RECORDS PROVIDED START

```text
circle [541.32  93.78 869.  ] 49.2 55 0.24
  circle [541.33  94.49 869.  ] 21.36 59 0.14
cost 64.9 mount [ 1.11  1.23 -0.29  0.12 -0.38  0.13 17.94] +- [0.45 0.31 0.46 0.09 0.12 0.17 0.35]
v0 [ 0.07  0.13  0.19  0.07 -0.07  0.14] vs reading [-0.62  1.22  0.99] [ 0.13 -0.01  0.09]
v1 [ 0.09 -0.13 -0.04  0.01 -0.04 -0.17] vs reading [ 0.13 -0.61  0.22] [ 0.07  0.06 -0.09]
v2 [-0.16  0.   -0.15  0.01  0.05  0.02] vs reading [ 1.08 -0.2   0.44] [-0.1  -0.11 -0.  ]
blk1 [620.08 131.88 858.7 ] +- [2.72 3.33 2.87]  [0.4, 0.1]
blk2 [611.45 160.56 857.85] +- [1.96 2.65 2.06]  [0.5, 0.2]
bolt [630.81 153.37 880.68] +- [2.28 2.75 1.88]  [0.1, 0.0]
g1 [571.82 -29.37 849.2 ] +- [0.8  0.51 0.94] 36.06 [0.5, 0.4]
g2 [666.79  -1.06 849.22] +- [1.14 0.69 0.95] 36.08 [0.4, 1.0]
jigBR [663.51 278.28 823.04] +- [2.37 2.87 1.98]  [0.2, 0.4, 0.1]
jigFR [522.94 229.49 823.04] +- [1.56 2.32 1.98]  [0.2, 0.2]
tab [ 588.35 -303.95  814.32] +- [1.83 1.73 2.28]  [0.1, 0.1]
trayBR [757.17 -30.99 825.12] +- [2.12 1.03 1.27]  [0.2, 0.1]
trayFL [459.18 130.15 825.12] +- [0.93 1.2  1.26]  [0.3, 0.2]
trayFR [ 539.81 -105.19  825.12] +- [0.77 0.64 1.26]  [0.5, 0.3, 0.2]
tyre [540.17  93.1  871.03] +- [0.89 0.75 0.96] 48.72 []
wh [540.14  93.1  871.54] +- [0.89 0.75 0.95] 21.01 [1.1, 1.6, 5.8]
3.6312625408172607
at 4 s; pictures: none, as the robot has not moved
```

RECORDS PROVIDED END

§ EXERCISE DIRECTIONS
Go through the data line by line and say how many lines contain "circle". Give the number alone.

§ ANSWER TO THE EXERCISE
2